In honor of World Food Day on Sunday, a teleconference addressing why hunger still exists despite 60 years of United Nations' efforts to combat it will be broadcast on campus today.

The teleconference, which will be aired at noon in Room 303 of the International Center, will feature author Frances Moore Lappé as this year's keynote speaker, and her speech will be broadcast across the nation.

MSU's Center for Advanced Study of International Development works with World Food Day programs on campus every year, said Pamela Galbraith, acting outreach coordinator for the teleconference.

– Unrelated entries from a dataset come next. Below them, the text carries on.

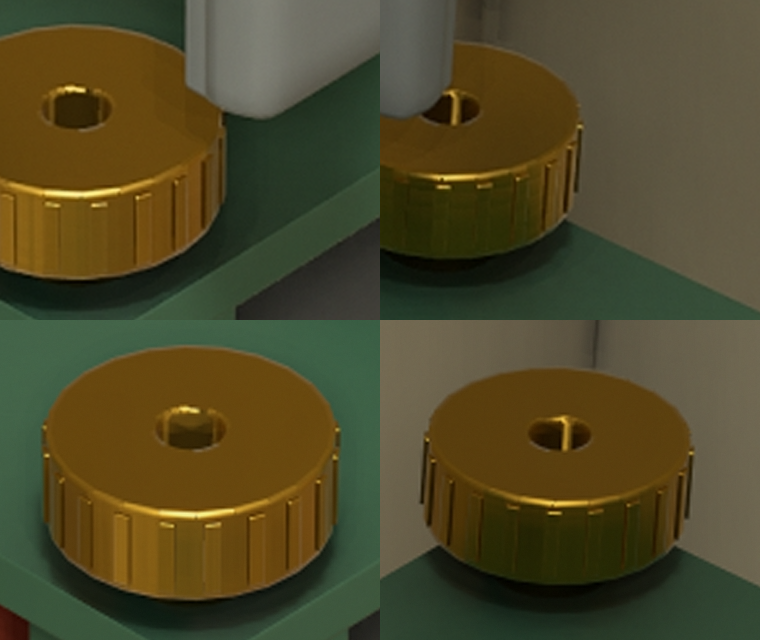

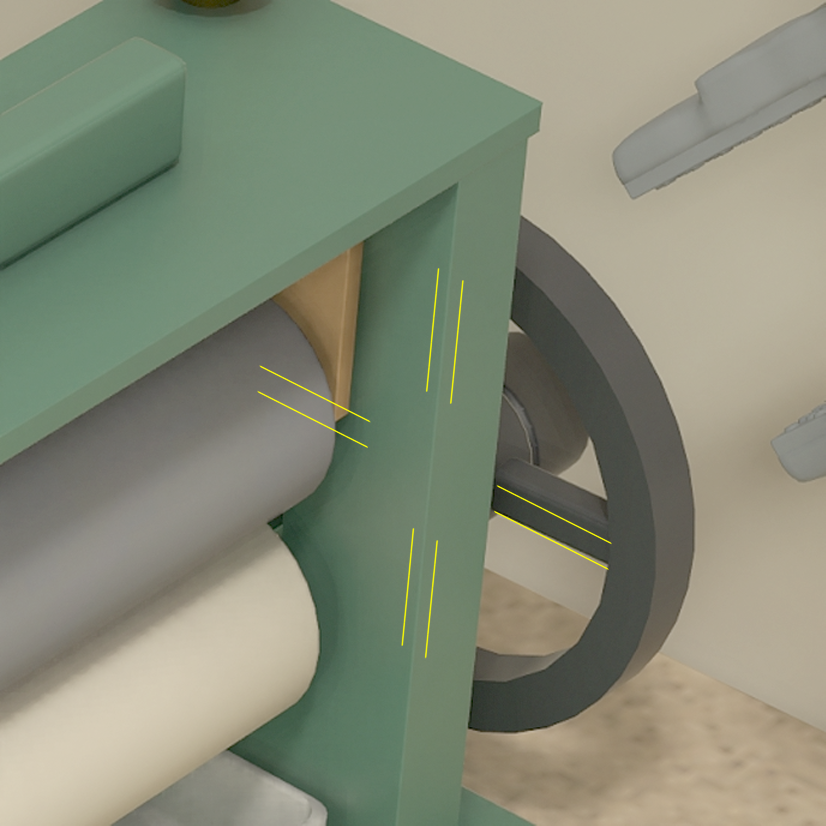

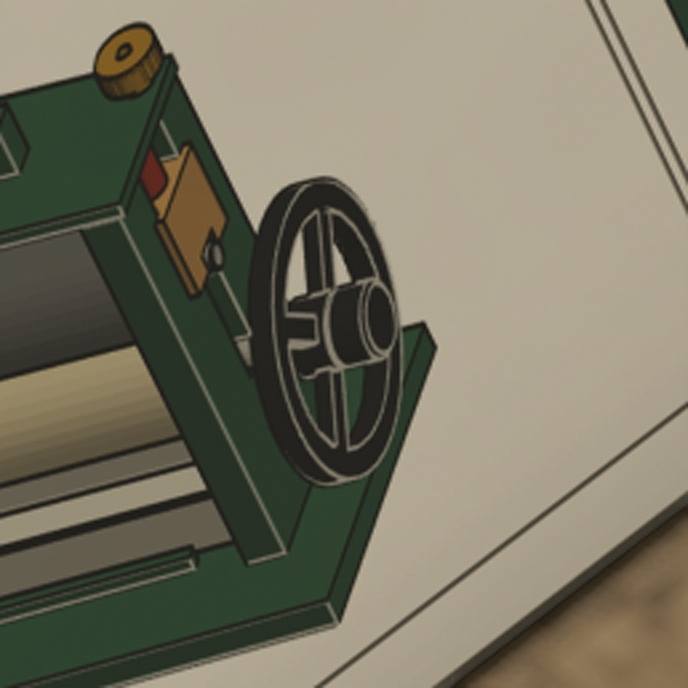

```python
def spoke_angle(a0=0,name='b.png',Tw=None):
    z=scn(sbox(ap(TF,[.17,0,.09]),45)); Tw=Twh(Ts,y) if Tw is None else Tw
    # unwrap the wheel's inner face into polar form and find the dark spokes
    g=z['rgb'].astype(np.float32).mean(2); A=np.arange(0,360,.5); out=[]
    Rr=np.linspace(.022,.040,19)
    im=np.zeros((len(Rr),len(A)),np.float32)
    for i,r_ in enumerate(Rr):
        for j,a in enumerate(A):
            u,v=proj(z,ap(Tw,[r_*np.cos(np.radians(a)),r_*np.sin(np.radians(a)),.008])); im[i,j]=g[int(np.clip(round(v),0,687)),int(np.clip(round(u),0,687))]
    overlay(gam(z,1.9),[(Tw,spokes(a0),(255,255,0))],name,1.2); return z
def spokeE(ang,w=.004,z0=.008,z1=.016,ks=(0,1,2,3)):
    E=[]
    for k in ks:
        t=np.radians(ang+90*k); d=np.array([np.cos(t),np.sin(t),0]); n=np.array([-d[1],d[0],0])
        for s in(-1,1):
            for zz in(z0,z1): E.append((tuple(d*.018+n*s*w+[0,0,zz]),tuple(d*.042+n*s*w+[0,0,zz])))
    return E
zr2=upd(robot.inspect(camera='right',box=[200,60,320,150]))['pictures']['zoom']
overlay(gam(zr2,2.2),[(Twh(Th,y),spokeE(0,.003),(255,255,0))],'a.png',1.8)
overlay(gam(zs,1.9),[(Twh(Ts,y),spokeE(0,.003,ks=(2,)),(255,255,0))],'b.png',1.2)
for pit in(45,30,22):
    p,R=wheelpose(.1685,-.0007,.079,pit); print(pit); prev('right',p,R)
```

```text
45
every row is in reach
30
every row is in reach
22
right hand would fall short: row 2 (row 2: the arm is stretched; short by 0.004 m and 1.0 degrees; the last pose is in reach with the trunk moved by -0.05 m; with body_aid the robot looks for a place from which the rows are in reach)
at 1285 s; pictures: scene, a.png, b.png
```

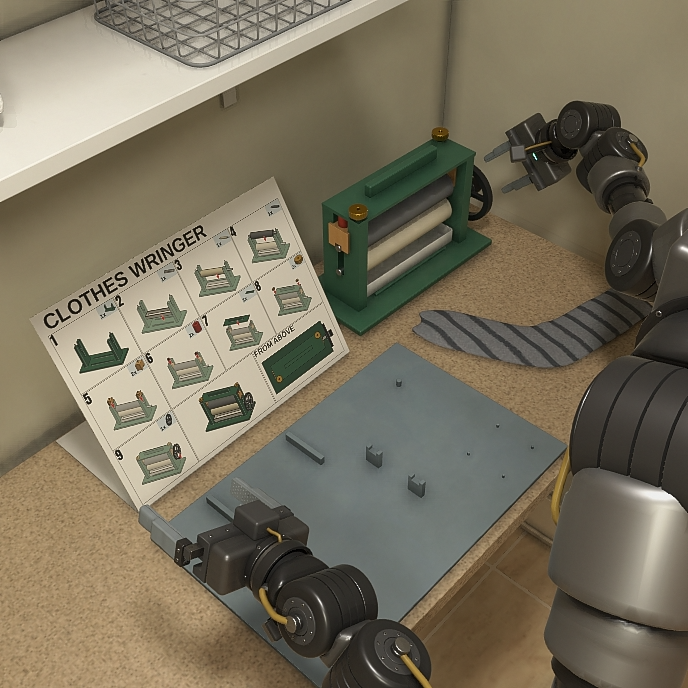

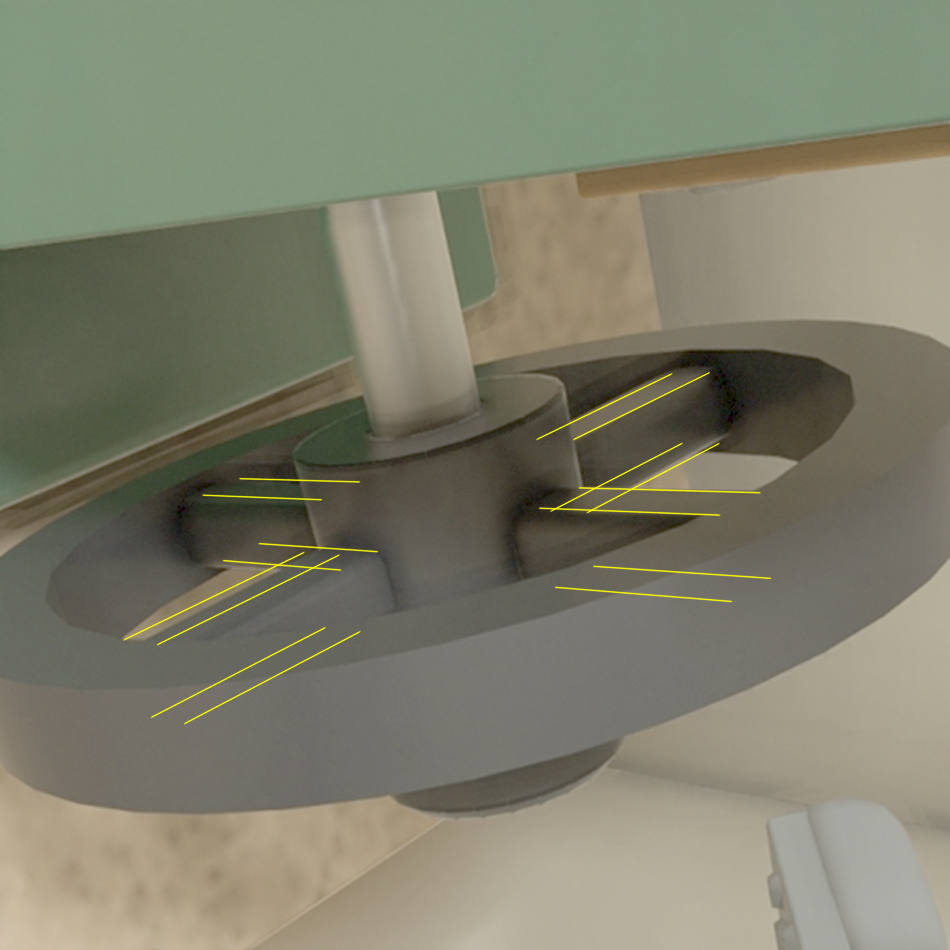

"We try to promote awareness of international issues, and this is certainly something that's worthwhile," Galbraith said.

This year's theme, "Roads not Taken; Goals not Met; the Journey Ahead," also addresses how UN efforts can improve, Galbraith said.

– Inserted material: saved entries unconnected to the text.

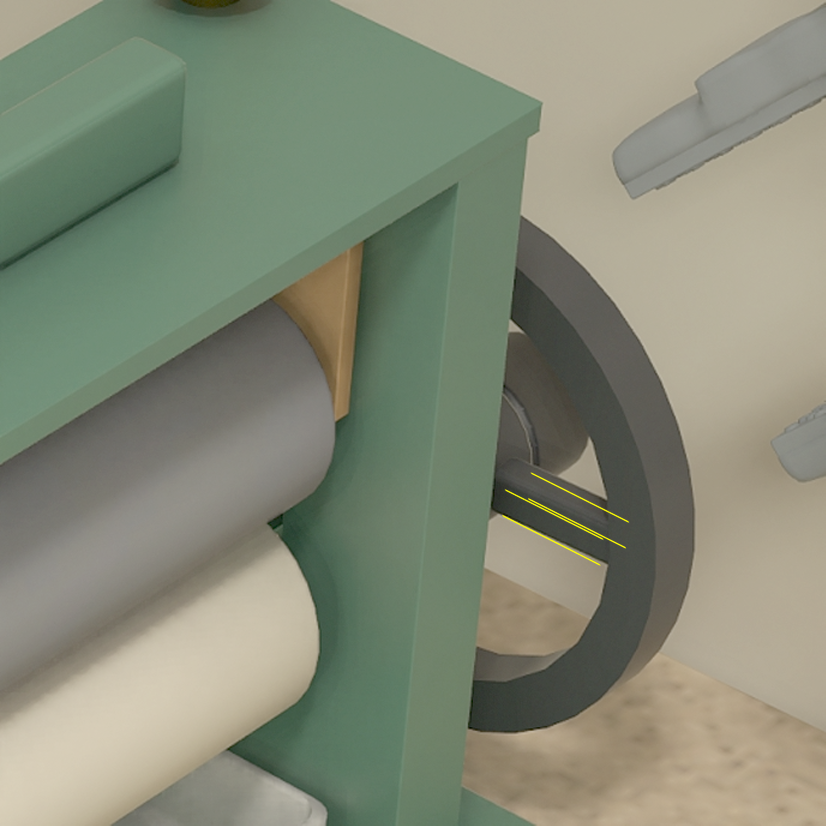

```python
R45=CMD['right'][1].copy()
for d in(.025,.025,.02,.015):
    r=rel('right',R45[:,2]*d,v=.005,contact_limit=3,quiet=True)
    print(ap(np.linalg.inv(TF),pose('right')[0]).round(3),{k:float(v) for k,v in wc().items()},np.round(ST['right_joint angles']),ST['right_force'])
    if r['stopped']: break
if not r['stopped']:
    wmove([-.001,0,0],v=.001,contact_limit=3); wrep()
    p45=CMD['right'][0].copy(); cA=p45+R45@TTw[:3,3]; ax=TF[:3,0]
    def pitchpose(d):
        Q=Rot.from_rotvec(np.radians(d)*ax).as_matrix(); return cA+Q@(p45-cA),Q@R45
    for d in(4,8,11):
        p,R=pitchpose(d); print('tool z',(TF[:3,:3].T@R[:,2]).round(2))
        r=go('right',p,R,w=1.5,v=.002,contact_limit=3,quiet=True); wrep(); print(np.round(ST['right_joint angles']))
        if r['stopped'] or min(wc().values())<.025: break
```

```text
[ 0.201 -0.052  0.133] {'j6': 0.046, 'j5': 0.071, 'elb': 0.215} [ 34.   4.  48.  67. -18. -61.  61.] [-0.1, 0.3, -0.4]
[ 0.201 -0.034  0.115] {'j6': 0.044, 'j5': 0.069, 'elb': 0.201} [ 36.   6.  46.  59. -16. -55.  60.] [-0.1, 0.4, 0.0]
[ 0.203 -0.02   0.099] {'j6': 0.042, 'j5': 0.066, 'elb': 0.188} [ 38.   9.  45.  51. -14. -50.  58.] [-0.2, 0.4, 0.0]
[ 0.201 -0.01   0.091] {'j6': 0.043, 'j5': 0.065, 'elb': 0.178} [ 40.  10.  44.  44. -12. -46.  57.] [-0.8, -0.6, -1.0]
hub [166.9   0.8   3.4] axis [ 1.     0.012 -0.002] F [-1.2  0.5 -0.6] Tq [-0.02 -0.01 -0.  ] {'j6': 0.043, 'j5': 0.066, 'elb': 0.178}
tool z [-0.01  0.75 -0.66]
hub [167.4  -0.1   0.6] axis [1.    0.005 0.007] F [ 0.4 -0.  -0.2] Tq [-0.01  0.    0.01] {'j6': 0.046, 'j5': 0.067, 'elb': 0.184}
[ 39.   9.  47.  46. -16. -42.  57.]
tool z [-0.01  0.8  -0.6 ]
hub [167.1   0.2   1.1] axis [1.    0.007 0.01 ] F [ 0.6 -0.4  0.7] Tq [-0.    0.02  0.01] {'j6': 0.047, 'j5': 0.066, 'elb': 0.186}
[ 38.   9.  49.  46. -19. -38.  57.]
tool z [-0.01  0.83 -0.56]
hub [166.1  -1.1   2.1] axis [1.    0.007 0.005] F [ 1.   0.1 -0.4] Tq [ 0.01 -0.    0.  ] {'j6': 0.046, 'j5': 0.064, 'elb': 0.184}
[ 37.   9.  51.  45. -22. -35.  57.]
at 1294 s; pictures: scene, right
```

World Food Day signifies the founding of the UN's Food and Agriculture Organization in 1945. It first began in 1981 as an annual day to address the problem of global hunger.

MSU horticulture Professor John Biernbaum and sociology Professor Lawrence Busch will speak at MSU's teleconference following the broadcast. Biernbaum also coordinates the MSU Student Organic Farm, and Busch directs MSU's Institute for Food and Agricultural Standards. Jeff Armstrong, dean of the College of Agriculture and Natural Resources, said MSU's acknowledgment of World Food Day connects with the aim of his college and fits with MSU President Lou Anna K. Simon's discussions about MSU as a global land-grant university.

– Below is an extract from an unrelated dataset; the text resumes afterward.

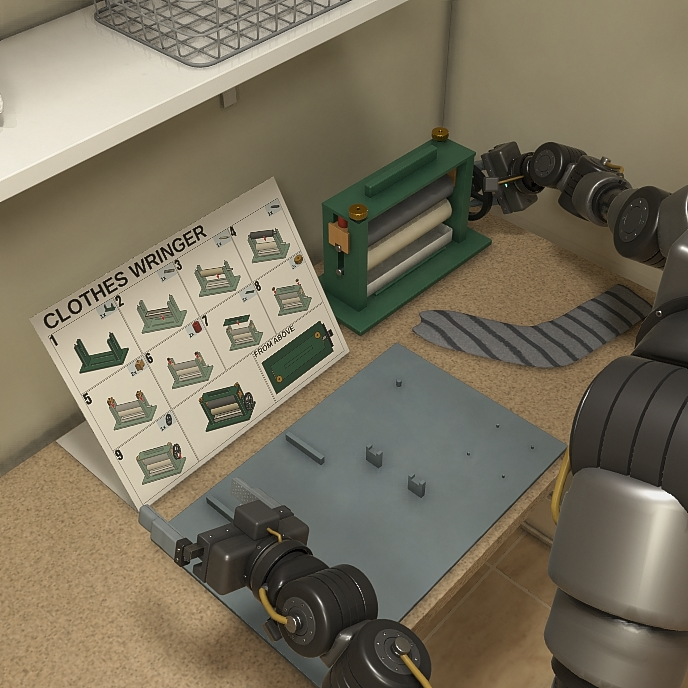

"(World Food Day is) very important to us as citizens with plenty, (while) many others are really suffering from a lack of food," Armstrong said. "It's a very important part of (MSU's) culture to be an engaged university and engaged at a global level."

He said university faculty members have been in different parts of Africa for over two decades working in programs to ensure that people in that region have enough to eat.

For example, former MSU President M. Peter McPherson has been working with the Partnership to Cut Hunger and Poverty in Africa in Washington, since leaving his post at MSU in December.

"Food security is a very big issue," Armstrong said. Galbraith said she hopes the teleconference will raise students' awareness of worldwide poverty and hunger problems, and inform students of different actions they can take — such as further horticultural research or making better decisions about local food choices.

"It's one of the focuses of this year — how the local choices we make affect people in the developing world," Galbraith said.